Scenario What happens
You contributed in early 2026 Not in CRA’s Jan 1 figure — you must subtract manually
You withdrew in 2025 Already included in CRA’s figure (room re-opened Jan 1, 2026)
You transferred TFSA incorrectly (withdrew & re-deposited) Treated as contribution; reduces your room immediately
Your institution just opened your TFSA May not be reported to CRA yet — minor lag
You are a new permanent resident Room accumulates from the year you became a Canadian resident, not from 2009

What if you have multiple TFSAs?

Your room is shared across all TFSAs at all institutions. To verify you are not over-contributing:

  1. Log into each institution holding a TFSA
  2. Check your year-to-date contribution total for each account
  3. Sum all contributions across all accounts
  4. Subtract from your CRA room figure

Most institutions do not automatically prevent over-contributions because they cannot see your other accounts.

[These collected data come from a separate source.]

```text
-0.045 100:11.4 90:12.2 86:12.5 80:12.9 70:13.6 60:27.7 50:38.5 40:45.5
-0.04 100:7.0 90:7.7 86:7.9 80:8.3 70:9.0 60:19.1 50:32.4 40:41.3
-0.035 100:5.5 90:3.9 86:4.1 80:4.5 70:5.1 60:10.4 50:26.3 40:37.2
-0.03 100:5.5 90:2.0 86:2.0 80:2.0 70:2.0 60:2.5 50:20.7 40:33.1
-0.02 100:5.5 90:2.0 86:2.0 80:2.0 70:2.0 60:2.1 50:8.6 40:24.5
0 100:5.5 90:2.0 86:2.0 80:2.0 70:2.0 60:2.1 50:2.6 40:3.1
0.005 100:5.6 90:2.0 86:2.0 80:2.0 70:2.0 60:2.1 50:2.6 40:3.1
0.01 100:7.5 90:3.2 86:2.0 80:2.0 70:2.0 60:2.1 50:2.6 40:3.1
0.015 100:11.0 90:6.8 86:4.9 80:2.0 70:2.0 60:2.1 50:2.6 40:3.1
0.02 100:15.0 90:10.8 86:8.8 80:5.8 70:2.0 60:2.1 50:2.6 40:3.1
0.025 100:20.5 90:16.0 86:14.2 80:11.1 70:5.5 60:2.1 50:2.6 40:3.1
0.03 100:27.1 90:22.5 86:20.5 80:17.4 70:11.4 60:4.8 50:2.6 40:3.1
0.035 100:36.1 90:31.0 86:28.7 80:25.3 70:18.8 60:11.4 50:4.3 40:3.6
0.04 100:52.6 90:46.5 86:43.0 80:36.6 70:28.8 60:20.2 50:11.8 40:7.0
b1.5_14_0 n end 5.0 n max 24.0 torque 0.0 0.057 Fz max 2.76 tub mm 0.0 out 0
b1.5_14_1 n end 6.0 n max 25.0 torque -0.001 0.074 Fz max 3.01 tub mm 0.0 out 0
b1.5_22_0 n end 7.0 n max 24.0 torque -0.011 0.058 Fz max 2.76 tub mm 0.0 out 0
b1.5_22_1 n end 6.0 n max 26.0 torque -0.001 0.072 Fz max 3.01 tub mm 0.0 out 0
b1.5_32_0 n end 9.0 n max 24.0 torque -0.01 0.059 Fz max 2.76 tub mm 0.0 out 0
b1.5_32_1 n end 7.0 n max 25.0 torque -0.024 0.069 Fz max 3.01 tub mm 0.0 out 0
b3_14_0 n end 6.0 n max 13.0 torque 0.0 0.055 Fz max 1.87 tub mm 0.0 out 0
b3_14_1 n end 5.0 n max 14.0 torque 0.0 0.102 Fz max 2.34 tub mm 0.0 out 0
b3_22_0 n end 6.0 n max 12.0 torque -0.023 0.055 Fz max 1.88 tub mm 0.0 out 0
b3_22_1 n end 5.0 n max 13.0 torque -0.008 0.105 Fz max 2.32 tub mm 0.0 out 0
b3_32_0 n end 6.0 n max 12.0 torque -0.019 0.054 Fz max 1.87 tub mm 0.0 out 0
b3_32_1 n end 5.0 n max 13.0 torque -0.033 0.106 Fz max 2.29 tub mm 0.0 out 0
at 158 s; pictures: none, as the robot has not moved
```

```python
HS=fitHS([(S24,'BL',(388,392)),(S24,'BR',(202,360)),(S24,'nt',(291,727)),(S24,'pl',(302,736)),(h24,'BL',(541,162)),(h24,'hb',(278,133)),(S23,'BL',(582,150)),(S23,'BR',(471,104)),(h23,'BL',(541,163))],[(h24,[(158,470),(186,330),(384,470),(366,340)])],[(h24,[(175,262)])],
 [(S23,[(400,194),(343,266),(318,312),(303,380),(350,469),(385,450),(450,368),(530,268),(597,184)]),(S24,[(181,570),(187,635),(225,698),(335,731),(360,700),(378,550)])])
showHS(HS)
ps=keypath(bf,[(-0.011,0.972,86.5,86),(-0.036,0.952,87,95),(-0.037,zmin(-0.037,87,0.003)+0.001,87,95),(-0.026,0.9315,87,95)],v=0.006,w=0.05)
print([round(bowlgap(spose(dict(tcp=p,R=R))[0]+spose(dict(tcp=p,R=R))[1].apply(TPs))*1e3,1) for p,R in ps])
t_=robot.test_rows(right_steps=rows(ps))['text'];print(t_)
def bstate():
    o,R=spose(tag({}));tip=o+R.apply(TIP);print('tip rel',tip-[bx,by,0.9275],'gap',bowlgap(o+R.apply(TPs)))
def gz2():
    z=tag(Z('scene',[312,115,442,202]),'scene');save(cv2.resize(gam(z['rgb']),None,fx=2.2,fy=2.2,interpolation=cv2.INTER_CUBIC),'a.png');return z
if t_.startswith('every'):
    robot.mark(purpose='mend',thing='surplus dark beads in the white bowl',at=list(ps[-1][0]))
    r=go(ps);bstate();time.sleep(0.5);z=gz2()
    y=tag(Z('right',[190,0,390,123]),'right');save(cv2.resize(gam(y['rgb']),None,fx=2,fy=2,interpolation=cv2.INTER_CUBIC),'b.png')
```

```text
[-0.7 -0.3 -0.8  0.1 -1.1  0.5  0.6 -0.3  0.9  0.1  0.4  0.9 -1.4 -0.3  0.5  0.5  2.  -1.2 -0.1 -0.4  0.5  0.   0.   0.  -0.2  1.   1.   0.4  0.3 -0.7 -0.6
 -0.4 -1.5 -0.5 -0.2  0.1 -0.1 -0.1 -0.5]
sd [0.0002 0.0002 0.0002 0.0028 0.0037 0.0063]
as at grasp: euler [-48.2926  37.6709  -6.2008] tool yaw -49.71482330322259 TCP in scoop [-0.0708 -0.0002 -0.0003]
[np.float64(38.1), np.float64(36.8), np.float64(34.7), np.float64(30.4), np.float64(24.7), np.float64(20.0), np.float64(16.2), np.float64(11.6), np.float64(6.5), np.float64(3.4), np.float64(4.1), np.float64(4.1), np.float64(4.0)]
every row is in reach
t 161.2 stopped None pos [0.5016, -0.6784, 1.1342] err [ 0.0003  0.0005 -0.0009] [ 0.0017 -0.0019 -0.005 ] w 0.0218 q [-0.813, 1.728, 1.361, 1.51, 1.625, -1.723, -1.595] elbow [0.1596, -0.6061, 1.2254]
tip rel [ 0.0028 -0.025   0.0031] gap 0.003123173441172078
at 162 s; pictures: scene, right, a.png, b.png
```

Signs you may have used up your TFSA room

  • CRA My Account shows $0 or a small positive number
  • You have been contributing the maximum every year since becoming eligible
  • You recently moved money out of one TFSA and back into another without doing a direct transfer

If you suspect you are near your limit, stop contributing until you verify exactly how much room remains. The 1% monthly penalty applies to every month you remain over-contributed.